Bitung | Tribuneindonesia.com –Menjelang pelaksanaan pemeliharaan rutin atau docking, Komandan Satuan Kapal Patroli (Dansatrol) Kodaeral VIII, Kolonel Laut (P) Marvill Marfel Frits, E.D., S.E., M.Tr.Hanla., CRMP., memberikan pembekalan intensif kepada kru KRI Pandrong-801, Minggu (08/03/26).
Bertempat di Koarmada II Surabaya, Sabtu (07/03), Jam Komandan ini digelar untuk memastikan seluruh prajurit memiliki kesiapan mental dan teknis yang prima sebelum kapal bertolak menuju galangan di Batam dalam waktu dekat.
Fokus utama dalam pengarahan tersebut adalah pengecekan menyeluruh terhadap kondisi teknis kapal.
Kolonel Marvill menegaskan bahwa kelancaran proses docking sangat bergantung pada akurasi data teknis yang disiapkan oleh para pengawak.

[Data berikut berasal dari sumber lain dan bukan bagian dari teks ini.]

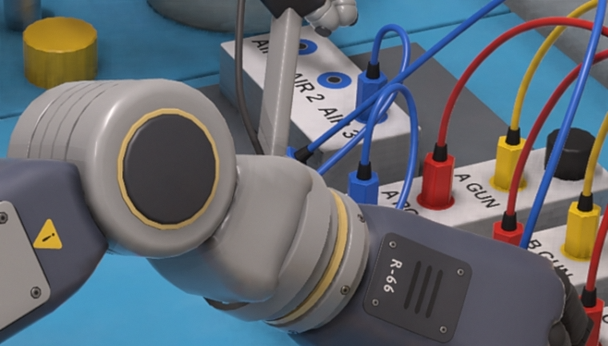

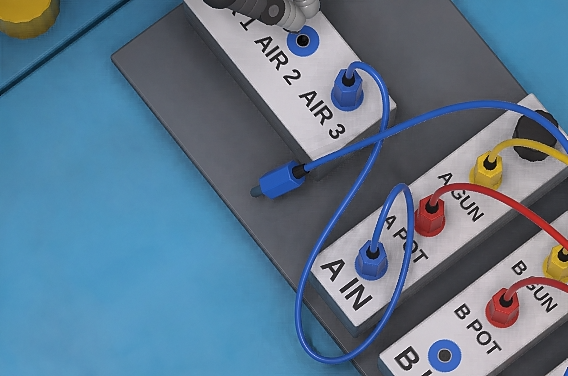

Ia menginstruksikan agar seluruh komponen kapal diperiksa tanpa celah, guna mendukung efektivitas perbaikan yang akan dilakukan di fasilitas pemeliharaan nantinya.
Selain aspek teknis, isu kesejahteraan dan hari raya juga menjadi bahasan penting. Mengingat jadwal keberangkatan kapal ke Batam bertepatan dengan momentum Idulfitri, Dansatrol mengingatkan prajurit untuk senantiasa siap siaga meskipun waktu libur lebaran berpotensi tersita demi tugas negara.

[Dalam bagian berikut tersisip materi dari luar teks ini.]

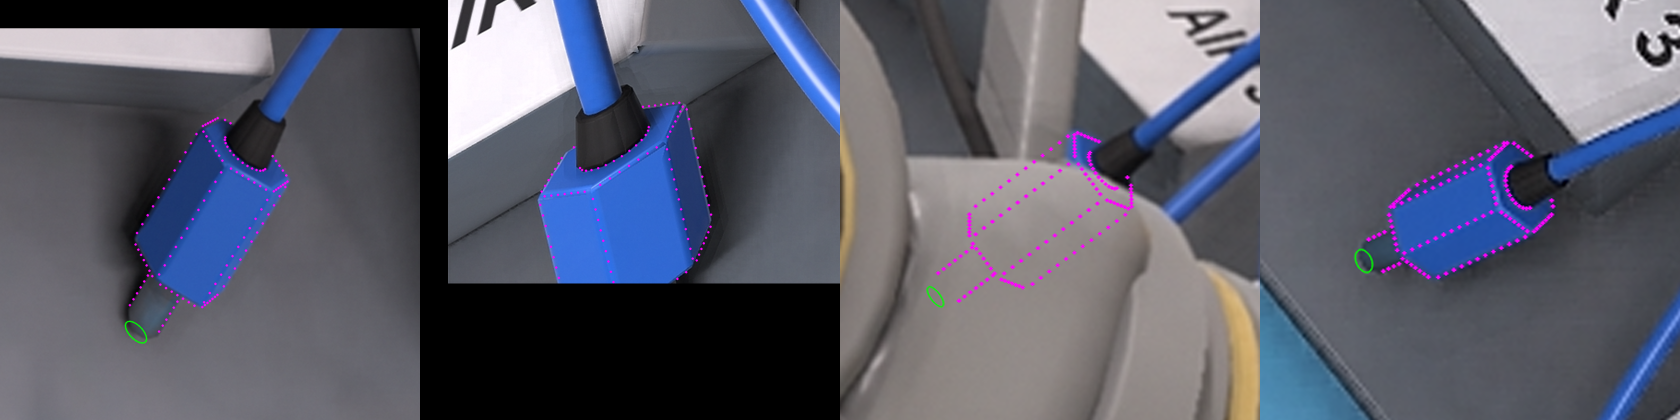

Prajurit diminta menjaga perilaku dan menghindari pelanggaran hukum maupun disiplin yang dapat merugikan reputasi pribadi maupun citra TNI Angkatan Laut.
Dalam upaya menjaga kondusivitas internal, Kolonel Marvill menitikberatkan pada peran kepemimpinan di tingkat bawah.
Dansatrol meminta para senior di KRI Pandrong-801 untuk tidak bosan memberikan bimbingan dan pengawasan ketat kepada para junior.
Sinergi antara seluruh jenjang kepangkatan dalam mendukung instruksi Komandan KRI dianggap sebagai pondasi utama keberhasilan misi pemeliharaan alutsista ini.
Agenda kunjungan tersebut ditutup dengan harapan besar agar KRI Pandrong-801 segera kembali ke kondisi tempur terbaiknya.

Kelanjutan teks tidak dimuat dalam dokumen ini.